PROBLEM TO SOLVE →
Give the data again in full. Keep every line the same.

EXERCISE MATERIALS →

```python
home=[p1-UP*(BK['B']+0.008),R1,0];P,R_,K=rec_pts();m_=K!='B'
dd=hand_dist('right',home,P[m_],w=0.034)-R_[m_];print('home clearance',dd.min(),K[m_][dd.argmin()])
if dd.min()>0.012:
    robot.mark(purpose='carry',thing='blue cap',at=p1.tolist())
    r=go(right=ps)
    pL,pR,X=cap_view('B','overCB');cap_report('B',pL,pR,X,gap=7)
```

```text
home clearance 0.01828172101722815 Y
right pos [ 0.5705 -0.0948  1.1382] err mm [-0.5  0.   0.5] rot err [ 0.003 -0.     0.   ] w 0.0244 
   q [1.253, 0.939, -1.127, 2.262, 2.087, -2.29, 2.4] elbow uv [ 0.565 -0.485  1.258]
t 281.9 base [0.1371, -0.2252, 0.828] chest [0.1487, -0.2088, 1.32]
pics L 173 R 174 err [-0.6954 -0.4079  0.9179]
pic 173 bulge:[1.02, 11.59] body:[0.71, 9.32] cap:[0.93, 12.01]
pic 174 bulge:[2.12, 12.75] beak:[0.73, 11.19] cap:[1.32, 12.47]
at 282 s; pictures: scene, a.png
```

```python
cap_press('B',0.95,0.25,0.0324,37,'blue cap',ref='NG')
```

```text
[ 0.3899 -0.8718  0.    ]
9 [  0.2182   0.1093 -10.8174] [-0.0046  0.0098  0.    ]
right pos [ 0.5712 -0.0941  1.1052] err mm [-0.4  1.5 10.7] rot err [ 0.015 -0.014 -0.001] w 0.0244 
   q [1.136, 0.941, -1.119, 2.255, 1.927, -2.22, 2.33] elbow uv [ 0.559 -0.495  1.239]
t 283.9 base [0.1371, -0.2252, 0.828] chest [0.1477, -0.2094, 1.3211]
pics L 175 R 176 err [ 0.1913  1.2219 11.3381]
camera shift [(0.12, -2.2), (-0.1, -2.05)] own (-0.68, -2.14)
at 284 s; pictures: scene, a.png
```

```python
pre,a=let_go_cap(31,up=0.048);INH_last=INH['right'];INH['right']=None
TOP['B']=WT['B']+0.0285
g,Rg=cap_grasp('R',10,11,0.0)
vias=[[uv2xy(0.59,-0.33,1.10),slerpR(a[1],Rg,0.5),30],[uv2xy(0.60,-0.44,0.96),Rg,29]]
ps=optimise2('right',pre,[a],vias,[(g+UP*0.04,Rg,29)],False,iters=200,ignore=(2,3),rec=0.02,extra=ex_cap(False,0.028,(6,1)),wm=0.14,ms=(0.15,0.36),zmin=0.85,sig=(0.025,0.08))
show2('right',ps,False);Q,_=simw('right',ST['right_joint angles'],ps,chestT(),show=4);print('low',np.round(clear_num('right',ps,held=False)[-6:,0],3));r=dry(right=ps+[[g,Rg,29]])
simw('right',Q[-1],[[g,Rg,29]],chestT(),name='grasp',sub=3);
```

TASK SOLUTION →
```python
home=[p1-UP*(BK['B']+0.008),R1,0];P,R_,K=rec_pts();m_=K!='B'
dd=hand_dist('right',home,P[m_],w=0.034)-R_[m_];print('home clearance',dd.min(),K[m_][dd.argmin()])
if dd.min()>0.012:
    robot.mark(purpose='carry',thing='blue cap',at=p1.tolist())
    r=go(right=ps)
    pL,pR,X=cap_view('B','overCB');cap_report('B',pL,pR,X,gap=7)
```

```text
home clearance 0.01828172101722815 Y
right pos [ 0.5705 -0.0948  1.1382] err mm [-0.5  0.   0.5] rot err [ 0.003 -0.     0.   ] w 0.0244 
   q [1.253, 0.939, -1.127, 2.262, 2.087, -2.29, 2.4] elbow uv [ 0.565 -0.485  1.258]
t 281.9 base [0.1371, -0.2252, 0.828] chest [0.1487, -0.2088, 1.32]
pics L 173 R 174 err [-0.6954 -0.4079  0.9179]
pic 173 bulge:[1.02, 11.59] body:[0.71, 9.32] cap:[0.93, 12.01]
pic 174 bulge:[2.12, 12.75] beak:[0.73, 11.19] cap:[1.32, 12.47]
at 282 s; pictures: scene, a.png
```

```python
cap_press('B',0.95,0.25,0.0324,37,'blue cap',ref='NG')
```

```text
[ 0.3899 -0.8718  0.    ]
9 [  0.2182   0.1093 -10.8174] [-0.0046  0.0098  0.    ]
right pos [ 0.5712 -0.0941  1.1052] err mm [-0.4  1.5 10.7] rot err [ 0.015 -0.014 -0.001] w 0.0244 
   q [1.136, 0.941, -1.119, 2.255, 1.927, -2.22, 2.33] elbow uv [ 0.559 -0.495  1.239]
t 283.9 base [0.1371, -0.2252, 0.828] chest [0.1477, -0.2094, 1.3211]
pics L 175 R 176 err [ 0.1913  1.2219 11.3381]
camera shift [(0.12, -2.2), (-0.1, -2.05)] own (-0.68, -2.14)
at 284 s; pictures: scene, a.png
```

```python
pre,a=let_go_cap(31,up=0.048);INH_last=INH['right'];INH['right']=None
TOP['B']=WT['B']+0.0285
g,Rg=cap_grasp('R',10,11,0.0)
vias=[[uv2xy(0.59,-0.33,1.10),slerpR(a[1],Rg,0.5),30],[uv2xy(0.60,-0.44,0.96),Rg,29]]
ps=optimise2('right',pre,[a],vias,[(g+UP*0.04,Rg,29)],False,iters=200,ignore=(2,3),rec=0.02,extra=ex_cap(False,0.028,(6,1)),wm=0.14,ms=(0.15,0.36),zmin=0.85,sig=(0.025,0.08))
show2('right',ps,False);Q,_=simw('right',ST['right_joint angles'],ps,chestT(),show=4);print('low',np.round(clear_num('right',ps,held=False)[-6:,0],3));r=dry(right=ps+[[g,Rg,29]])
simw('right',Q[-1],[[g,Rg,29]],chestT(),name='grasp',sub=3);
```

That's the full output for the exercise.